It’s not even noon, and already I’ve heard, seen, and read over a dozen comments from people blaming The Media for the mistaken news reported last night in the West Virginia mining disaster.
Yes, there was some sloppy work done, which comes hand-in-hand with live television coverage and print deadlines. There can certainly be debate about what went wrong and who is at fault.
The problem is that every single one of these people blaming The Media are doing it on their radio shows, their TV newscasts, their newspaper websites, or their blogs. What they fail to acknowledge is that they are part of The Media, too.
Yesterday on my KMOX show, a listener commenting on one of the topics went off on a tangent about the Rodney King case, saying The Media didn’t tell the truth about it.

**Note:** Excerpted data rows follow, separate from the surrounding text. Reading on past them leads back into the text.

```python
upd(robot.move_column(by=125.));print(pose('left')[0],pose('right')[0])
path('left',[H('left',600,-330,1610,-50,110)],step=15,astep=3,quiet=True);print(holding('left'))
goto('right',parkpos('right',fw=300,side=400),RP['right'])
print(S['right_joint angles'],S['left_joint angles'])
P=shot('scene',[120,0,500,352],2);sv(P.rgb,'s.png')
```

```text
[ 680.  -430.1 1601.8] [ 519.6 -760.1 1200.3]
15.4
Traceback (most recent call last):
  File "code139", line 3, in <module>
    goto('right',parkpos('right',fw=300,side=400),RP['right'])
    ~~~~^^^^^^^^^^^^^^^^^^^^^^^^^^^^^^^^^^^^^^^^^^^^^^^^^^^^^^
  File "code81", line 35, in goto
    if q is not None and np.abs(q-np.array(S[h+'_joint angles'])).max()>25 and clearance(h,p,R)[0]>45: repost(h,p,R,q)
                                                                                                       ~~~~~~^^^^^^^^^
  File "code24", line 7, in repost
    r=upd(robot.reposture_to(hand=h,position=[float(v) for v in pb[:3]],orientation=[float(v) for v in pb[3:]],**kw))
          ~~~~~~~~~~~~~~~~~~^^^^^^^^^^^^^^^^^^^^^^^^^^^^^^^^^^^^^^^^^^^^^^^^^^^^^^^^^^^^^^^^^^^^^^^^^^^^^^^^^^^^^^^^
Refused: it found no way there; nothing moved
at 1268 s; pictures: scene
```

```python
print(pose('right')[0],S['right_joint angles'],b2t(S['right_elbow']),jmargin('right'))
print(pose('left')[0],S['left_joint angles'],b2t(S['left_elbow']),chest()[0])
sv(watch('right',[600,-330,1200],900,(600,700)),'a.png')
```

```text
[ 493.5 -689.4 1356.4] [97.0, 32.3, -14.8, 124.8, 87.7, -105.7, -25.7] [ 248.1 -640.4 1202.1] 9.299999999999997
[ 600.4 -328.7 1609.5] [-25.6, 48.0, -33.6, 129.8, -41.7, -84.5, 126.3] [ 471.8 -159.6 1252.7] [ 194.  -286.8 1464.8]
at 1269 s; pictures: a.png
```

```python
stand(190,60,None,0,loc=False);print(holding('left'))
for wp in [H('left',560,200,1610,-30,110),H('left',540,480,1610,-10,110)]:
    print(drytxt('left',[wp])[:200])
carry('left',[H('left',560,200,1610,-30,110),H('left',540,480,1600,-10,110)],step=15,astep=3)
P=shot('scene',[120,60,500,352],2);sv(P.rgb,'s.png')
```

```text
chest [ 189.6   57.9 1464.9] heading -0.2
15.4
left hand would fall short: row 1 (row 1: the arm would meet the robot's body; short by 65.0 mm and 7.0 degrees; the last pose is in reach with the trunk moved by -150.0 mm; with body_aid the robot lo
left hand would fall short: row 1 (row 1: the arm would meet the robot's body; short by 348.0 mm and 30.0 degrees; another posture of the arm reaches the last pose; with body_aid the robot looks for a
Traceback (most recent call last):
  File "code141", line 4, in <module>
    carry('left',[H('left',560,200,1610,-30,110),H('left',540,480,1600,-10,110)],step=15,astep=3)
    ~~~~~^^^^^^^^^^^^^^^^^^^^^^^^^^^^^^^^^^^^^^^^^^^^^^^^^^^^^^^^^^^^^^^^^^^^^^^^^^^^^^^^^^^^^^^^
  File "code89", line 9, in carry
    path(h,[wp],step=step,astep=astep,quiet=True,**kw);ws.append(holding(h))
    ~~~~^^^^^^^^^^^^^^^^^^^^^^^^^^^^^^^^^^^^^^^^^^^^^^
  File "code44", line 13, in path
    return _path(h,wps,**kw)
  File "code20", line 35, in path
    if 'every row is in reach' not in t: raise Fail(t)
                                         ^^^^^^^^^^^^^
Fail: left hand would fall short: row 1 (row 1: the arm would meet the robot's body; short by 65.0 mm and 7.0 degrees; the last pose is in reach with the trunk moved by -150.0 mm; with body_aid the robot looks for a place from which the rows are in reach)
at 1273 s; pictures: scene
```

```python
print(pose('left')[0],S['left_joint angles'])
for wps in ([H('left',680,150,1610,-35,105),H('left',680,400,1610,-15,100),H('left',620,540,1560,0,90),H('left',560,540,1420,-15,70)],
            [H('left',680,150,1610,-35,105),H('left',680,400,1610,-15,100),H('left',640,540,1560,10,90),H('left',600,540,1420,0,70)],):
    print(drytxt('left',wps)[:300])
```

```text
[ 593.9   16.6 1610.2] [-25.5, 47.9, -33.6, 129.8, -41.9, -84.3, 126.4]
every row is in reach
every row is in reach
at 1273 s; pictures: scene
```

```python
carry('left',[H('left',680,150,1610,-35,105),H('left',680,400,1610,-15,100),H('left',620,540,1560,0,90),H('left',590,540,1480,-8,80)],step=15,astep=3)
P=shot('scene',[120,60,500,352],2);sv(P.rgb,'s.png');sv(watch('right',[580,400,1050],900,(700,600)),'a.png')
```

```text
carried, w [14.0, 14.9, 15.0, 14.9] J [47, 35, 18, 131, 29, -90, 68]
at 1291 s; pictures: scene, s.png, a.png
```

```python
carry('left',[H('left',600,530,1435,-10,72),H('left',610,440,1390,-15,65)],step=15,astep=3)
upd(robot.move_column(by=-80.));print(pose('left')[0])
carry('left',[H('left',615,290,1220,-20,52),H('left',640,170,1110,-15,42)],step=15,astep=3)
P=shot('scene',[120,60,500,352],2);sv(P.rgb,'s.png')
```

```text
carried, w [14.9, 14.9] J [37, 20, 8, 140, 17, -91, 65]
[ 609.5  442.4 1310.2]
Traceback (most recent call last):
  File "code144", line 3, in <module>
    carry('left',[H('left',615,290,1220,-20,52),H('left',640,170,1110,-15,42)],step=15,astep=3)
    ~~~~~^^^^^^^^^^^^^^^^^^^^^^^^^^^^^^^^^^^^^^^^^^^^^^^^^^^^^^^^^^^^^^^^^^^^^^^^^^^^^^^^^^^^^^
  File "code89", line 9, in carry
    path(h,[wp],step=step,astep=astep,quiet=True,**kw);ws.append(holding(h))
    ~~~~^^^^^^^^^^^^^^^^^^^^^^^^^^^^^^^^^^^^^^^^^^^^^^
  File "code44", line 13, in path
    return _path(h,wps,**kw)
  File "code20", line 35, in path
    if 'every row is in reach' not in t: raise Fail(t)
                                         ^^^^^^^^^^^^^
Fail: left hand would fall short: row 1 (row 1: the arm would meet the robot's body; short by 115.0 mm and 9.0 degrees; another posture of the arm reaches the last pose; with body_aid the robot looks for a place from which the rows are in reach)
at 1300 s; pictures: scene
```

I wanted to ask him how he could possibly still be harping on the Rodney King case after all these years, but instead I asked him to give me examples of what The Media supposedly didn’t report.
He proceeded to repeat many of the things about the case we already know. I asked him, if The Media hadn’t reported them, how did he come to know those things, and he said he’d heard them from Michael Savage. I had to point out to him that Savage is a radio host and regardless of how much he wants to play-act that he’s an outsider, his job makes him, by definition, part of The Media.
So am I. So is Rush (who started his show today claiming that this story proves that you can’t trust The Media about anything, believe it or not). So are all the people at CNN and Fox News Channel and NPR and InstaPundit and DailyKos and The Suburban Journals and Fark — and that woman who opened a Blogger account because she just has to share some fabulous news about her cats.
You see, there’s no membership card to join The Media. It doesn’t matter whether you have a radio show that’s syndicated to hundreds of stations or heard by two members of your family on a small-town college station at two in the morning. You’re still in The Media. Same goes for a local cable access TV show, a free weekly neighborhood newspaper, or even a blog.
If you publish, broadcast, or otherwise distribute content, stop referring to The Media in the third person.
Instead, have the guts to be specific in your complaints. Don’t like what some news network did, or the headline in a certain newspaper, or the wording used by a particular blogger? Then vent and rant all you like, but mention them all by name, rather than blaming The Media in general.
This is the new paradigm, and you’re part of it. Get used to it.